Путь от Николаевской переправы до Грозной, существующий со времени построения этой крепости, с 1840 года — восстания Чечни — считался весьма опасным. На этом тридцативерстном пространстве беспрестанно рыскали партии чеченцев, а по временам появлялись они и в значительном числе, нападая на пассажиров и транспорты, или так называемые оказии.
Для таких нечаянных нападений чеченцы преимущественно избирали или Сунженский хребет, изрезанный глубокими балками, подъем на который начинался на девятой версте от Терека и где находились Староюртовский аул и Горячеводское укрепление, или залегали за обрывистыми берегами Сунжи и Нефтянки, топкой речонки, отстоящей от Грозной на седьмой версте.

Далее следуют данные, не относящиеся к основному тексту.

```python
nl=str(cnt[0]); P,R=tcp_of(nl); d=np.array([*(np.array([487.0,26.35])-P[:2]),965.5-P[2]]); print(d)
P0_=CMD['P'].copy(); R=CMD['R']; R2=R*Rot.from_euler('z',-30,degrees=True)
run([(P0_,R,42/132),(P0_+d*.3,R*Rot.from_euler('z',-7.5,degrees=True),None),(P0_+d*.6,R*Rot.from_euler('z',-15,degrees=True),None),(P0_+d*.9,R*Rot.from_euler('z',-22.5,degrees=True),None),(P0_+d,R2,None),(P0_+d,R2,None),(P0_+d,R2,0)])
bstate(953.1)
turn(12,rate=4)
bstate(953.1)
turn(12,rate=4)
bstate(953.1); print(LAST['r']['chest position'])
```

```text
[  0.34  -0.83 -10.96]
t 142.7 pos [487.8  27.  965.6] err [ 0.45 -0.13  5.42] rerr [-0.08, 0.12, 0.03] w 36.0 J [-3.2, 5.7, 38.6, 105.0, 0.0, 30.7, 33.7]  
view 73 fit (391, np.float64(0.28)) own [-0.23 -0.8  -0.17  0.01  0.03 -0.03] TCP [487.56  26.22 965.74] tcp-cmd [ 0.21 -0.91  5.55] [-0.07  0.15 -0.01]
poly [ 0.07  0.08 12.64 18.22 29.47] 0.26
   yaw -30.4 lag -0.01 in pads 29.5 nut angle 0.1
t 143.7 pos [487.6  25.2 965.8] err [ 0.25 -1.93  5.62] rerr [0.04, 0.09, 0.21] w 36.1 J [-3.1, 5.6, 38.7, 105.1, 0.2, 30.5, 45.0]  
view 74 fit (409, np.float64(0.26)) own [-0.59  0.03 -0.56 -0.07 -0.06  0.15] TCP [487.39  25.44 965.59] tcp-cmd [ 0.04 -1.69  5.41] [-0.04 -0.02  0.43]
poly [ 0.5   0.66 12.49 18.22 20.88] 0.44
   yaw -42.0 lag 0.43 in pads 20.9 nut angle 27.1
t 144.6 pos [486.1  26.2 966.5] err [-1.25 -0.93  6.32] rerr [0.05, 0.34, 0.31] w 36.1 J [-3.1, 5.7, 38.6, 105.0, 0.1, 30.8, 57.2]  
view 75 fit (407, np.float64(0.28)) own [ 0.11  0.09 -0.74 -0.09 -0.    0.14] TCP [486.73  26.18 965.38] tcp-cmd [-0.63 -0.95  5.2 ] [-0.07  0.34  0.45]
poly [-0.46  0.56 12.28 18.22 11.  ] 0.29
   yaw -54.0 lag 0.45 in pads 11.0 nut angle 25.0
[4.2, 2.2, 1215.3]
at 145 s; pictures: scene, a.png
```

Если такие осады были опасны для оказий, в прикрытие которых, как бы велики они ни были, не могло быть назначаемо более двух рот и орудия, то немыслимо было думать о них отряду, состоящему более чем из 3 тысяч штыков и сабель. Несмотря на это, отряд совершил переход через Сунженский хребет и переправу через Нефтянку в боевом порядке, что было сделано для приучения солдат, как ходить в виду чеченцев, с которыми они в первый раз встречались.